Dutch Golden Age painter

Gerrit Adriaenszoon Berckheyde (1638 - 10 June 1698) was a Dutch Golden Age painter, active in Haarlem, Amsterdam, and The Hague, who is best known today for his cityscapes.

== Biography ==

Berckheyde was born and died in Haarlem. Christened as an infant 6 June 1638, he was the younger brother (by eleven years) and student of the painter Job Adriaenszoon Berckheyde. Golden-age historian Arnold Houbraken claimed that Job had been trained as a bookbinder by his father, and could not discover who taught him to paint. Gerrit, in turn, learned from his older brother. Job's teacher must have been a Haarlem master, and some claim it was Frans Hals, but Houbraken claimed he travelled as a journeyman between Leiden and Utrecht, offering his services as a portrait painter and learned by doing. During the 1650s the two brothers made an extended trip along the Rhine to Germany, stopping off at Cologne, Bonn, Mannheim and finally Heidelberg. The brothers worked in Heidelberg for Charles I Louis, Elector Palatine, where they were both awarded a golden medal for their efforts, but were ultimately unable to adapt to court life and so returned to Haarlem, where they shared a house and studio. Gerrit became a member of the Haarlem Guild of Saint Luke on 27 July 1660. He was followed by the painter Adriaen Oudendijck.

== Works ==
According to the Netherlands Institute for Art History (RKD), he was a painter known for his Italianate landscapes as well as portraits and cavalry pieces.

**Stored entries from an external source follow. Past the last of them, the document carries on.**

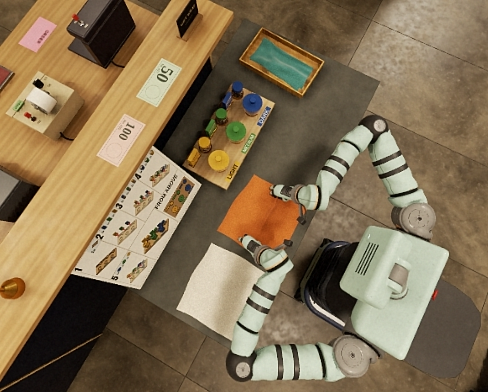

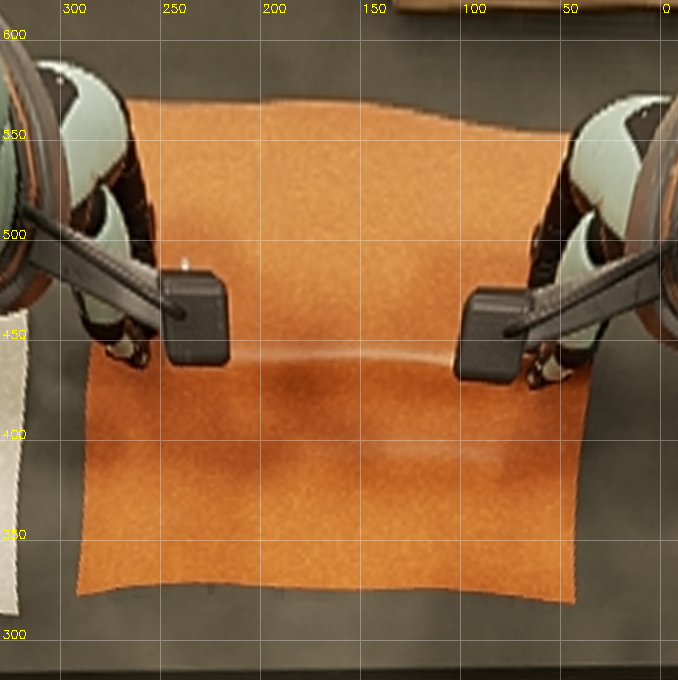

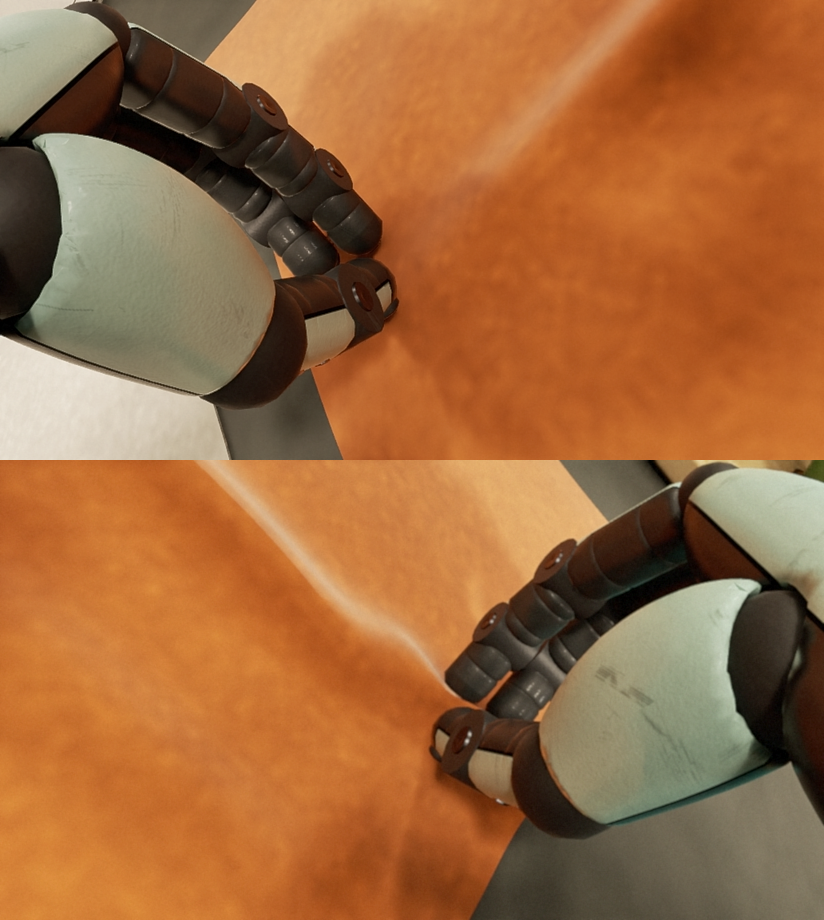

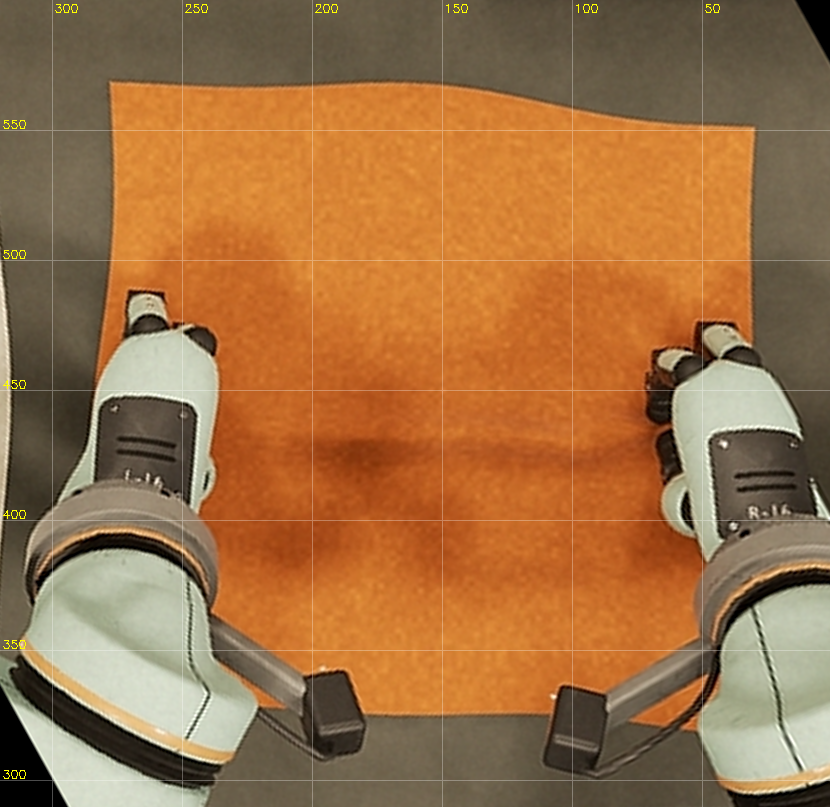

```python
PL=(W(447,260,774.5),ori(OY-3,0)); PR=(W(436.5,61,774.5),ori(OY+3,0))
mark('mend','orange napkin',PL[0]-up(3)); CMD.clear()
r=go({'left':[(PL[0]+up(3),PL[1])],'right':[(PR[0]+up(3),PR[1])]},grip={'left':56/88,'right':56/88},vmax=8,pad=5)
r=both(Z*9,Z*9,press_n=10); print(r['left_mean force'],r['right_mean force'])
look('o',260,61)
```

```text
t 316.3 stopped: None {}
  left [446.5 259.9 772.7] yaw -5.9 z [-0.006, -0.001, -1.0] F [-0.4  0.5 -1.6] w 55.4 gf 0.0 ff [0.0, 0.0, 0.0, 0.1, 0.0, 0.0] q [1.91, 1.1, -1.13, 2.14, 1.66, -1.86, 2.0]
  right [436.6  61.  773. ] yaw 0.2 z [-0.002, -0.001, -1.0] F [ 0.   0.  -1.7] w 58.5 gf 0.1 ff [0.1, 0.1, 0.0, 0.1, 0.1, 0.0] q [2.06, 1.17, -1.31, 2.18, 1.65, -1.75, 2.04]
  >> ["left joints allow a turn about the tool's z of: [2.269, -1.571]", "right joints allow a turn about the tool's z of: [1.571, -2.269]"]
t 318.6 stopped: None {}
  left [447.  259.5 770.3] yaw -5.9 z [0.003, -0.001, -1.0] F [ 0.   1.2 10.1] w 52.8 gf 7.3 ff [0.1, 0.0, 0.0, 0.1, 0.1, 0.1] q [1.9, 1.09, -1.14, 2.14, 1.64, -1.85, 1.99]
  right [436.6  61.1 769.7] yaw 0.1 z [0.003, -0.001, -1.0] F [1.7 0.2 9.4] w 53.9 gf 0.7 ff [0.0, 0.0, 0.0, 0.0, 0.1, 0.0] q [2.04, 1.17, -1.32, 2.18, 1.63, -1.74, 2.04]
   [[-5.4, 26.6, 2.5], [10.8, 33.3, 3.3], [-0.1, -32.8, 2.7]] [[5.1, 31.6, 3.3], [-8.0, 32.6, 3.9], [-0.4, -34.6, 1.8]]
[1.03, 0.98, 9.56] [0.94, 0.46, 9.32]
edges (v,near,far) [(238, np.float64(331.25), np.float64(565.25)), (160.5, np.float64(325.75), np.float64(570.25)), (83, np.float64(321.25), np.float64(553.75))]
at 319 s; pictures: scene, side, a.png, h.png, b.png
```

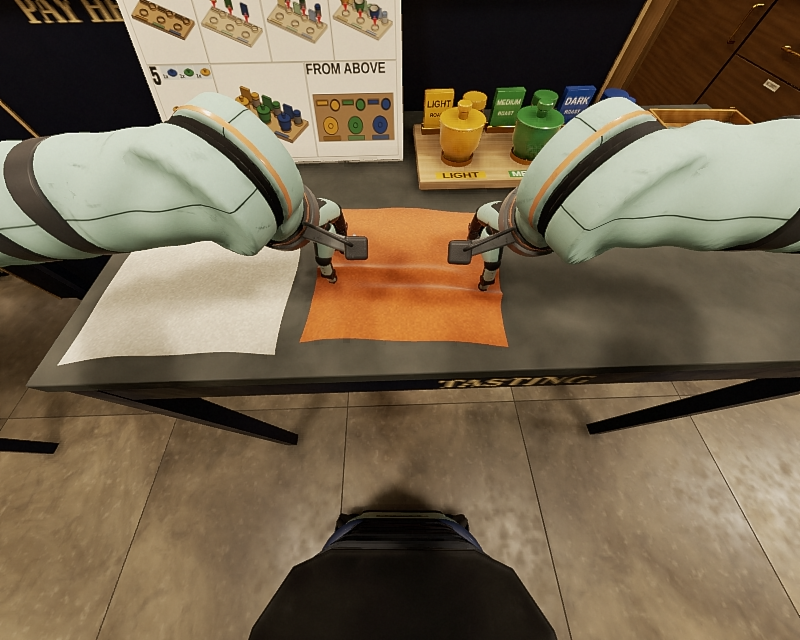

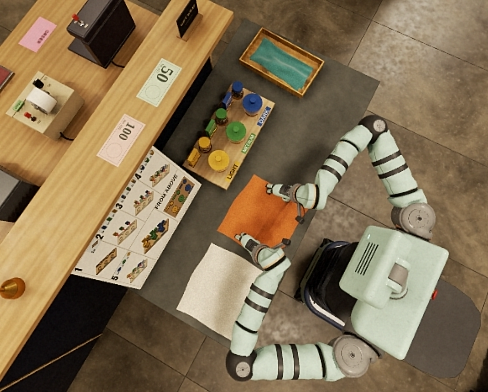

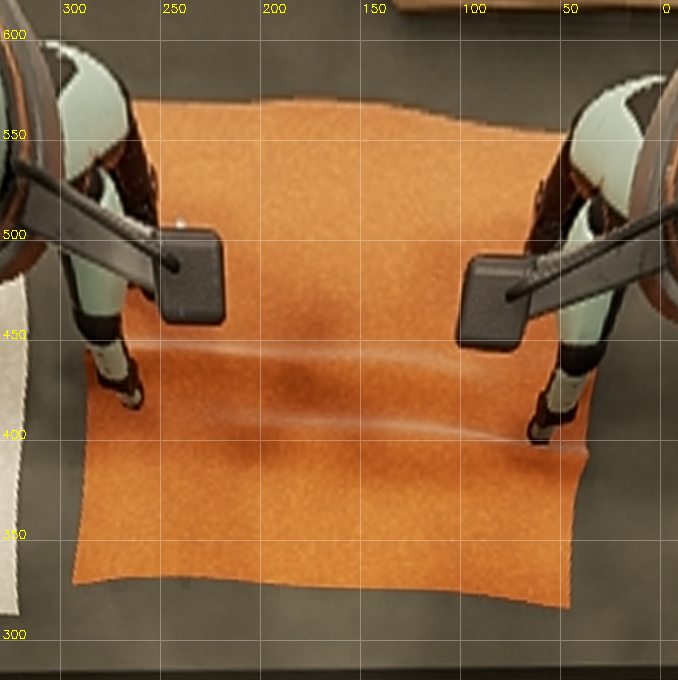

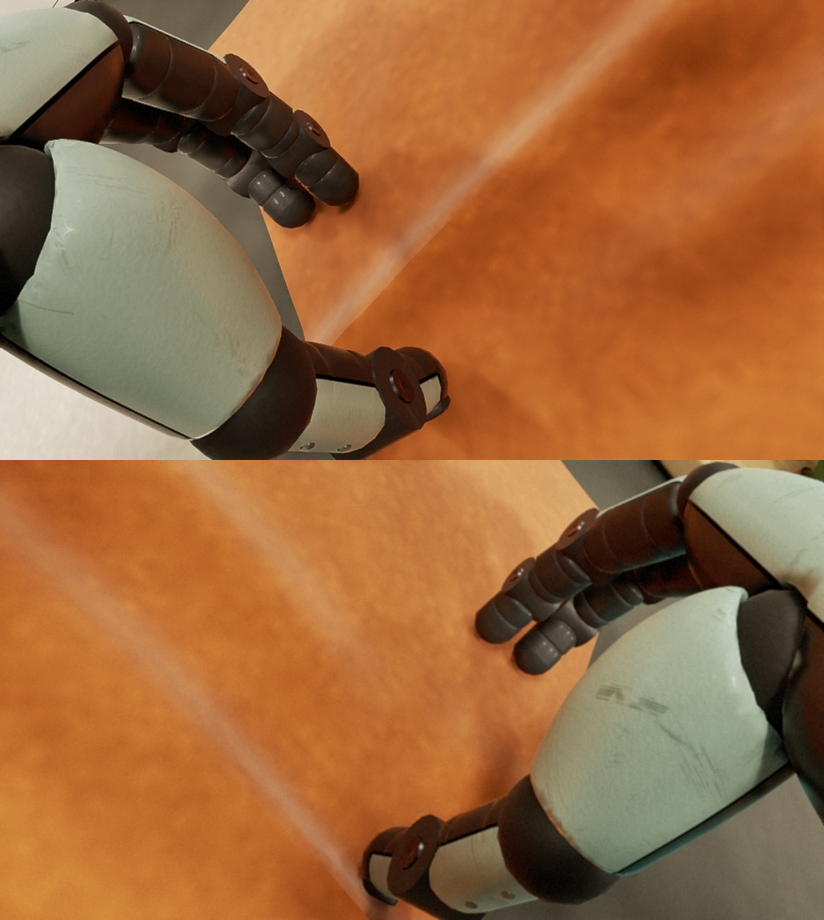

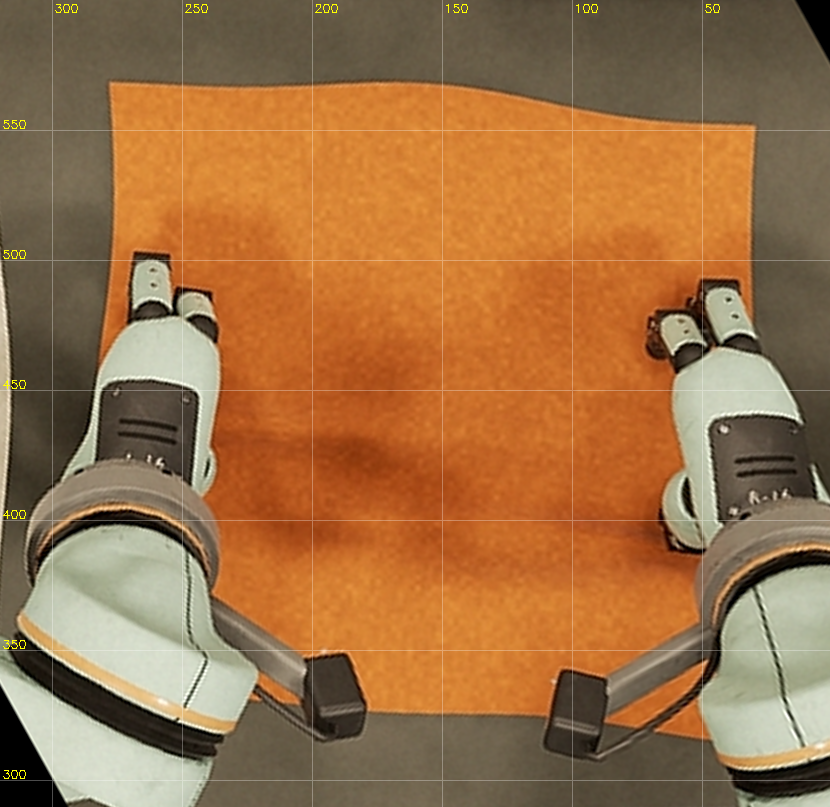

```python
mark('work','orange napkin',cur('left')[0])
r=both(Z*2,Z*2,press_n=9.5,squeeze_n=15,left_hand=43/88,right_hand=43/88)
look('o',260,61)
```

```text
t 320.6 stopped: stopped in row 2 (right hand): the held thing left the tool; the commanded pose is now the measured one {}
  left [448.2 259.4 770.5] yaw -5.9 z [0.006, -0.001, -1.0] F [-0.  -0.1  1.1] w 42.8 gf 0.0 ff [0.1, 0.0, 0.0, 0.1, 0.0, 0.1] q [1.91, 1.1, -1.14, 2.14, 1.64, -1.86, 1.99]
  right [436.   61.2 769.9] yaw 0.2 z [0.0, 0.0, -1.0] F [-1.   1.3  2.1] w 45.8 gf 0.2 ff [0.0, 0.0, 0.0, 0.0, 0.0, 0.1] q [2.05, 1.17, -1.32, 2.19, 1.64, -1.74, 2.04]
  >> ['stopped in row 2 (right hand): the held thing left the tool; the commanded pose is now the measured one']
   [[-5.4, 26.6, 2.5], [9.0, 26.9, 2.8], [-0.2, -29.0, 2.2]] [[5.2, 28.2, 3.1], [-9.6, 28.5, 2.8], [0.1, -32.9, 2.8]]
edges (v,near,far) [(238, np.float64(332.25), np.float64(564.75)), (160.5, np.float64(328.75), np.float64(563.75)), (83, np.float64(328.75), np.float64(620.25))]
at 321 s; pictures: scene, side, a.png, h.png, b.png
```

His influences include Pieter Saenredam's style (for church interiors), refined draughtsmanship and dispassionate attitude—in short, the qualities of "Dutch Classicism", akin to Vermeer. Berckheyde favoured views of monuments on large open squares, rather than giving up clarity for the sake of pictorial effect by painting views along canals as the other great Dutch cityscape painter, Jan van der Heyden, did.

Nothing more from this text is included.